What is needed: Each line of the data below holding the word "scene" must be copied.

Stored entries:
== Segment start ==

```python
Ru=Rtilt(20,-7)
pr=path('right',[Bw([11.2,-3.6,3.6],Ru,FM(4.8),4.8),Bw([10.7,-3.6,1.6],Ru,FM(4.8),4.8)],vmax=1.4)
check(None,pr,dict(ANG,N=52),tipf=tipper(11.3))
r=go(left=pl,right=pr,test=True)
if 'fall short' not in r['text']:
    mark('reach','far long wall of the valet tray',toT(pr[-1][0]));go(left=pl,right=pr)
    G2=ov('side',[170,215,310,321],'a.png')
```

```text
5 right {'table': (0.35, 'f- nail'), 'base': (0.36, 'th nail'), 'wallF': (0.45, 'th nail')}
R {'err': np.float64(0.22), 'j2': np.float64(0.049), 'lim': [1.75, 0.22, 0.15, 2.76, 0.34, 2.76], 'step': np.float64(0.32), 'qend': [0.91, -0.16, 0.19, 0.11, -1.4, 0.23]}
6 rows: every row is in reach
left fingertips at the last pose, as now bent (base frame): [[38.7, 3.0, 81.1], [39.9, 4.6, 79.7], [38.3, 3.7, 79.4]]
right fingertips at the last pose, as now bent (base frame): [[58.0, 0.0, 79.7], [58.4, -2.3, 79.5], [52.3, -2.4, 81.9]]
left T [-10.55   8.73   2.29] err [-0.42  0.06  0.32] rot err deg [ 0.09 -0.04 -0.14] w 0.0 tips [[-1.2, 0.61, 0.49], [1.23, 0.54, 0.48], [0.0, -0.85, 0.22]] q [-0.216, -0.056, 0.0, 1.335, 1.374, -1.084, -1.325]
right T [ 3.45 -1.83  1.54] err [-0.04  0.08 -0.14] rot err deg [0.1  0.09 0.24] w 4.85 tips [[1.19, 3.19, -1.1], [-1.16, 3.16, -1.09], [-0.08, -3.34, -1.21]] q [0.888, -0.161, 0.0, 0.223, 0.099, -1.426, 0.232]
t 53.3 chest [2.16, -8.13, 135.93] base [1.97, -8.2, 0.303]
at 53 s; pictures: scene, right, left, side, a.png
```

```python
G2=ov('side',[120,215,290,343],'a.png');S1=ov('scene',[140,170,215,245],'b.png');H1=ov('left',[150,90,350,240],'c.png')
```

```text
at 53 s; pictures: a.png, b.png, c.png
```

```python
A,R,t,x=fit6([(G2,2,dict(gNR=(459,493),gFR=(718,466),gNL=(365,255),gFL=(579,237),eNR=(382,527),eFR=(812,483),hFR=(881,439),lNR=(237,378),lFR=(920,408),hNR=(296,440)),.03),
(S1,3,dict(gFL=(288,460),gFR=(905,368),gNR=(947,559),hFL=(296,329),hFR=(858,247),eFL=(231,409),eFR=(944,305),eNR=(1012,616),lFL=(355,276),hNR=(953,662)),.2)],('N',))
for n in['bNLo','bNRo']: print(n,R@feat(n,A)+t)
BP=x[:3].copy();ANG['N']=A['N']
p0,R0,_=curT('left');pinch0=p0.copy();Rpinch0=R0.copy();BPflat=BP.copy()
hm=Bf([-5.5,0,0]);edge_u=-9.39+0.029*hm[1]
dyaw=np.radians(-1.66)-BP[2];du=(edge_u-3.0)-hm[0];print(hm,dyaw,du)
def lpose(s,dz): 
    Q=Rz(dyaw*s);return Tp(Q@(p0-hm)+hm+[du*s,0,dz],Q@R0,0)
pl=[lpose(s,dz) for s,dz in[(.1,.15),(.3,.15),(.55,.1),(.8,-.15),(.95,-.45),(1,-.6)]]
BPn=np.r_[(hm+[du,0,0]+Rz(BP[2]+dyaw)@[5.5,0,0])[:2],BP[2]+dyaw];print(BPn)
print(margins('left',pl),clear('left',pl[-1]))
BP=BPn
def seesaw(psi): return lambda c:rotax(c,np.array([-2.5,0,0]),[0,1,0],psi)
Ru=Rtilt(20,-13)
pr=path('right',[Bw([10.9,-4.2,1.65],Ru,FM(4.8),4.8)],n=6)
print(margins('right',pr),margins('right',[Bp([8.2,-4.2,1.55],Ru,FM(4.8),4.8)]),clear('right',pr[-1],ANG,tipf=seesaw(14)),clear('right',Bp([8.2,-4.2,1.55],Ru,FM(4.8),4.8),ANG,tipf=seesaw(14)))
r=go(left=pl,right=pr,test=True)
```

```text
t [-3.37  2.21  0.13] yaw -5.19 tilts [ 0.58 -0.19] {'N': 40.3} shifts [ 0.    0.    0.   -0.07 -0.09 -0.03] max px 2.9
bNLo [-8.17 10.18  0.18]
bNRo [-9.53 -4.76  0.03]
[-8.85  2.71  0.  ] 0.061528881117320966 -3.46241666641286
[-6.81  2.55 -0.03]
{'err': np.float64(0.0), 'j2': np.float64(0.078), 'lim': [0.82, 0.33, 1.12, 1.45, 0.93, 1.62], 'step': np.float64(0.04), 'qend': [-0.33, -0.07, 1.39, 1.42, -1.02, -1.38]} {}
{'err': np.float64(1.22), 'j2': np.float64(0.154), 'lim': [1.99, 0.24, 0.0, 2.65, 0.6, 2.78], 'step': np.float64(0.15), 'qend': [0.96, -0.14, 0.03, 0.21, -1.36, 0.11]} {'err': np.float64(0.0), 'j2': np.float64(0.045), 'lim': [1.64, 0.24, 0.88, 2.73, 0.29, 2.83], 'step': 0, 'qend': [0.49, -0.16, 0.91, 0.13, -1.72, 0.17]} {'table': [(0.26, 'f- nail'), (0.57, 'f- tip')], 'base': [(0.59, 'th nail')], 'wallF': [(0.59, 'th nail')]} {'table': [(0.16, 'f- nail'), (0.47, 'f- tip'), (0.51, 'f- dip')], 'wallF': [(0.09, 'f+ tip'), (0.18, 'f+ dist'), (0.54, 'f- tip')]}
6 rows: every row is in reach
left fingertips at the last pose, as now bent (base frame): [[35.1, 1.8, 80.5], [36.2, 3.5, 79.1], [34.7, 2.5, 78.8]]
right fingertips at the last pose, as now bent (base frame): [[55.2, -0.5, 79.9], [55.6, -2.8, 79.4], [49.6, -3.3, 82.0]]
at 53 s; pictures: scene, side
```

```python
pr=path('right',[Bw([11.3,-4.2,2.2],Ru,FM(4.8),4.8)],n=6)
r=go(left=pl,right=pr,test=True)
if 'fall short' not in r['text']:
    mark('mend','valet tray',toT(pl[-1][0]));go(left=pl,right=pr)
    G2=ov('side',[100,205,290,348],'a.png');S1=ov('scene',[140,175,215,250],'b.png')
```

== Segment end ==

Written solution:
at 53 s; pictures: scene, right, left, side, a.png
G2=ov('side',[120,215,290,343],'a.png');S1=ov('scene',[140,170,215,245],'b.png');H1=ov('left',[150,90,350,240],'c.png')
at 53 s; pictures: scene, side
    G2=ov('side',[100,205,290,348],'a.png');S1=ov('scene',[140,175,215,250],'b.png')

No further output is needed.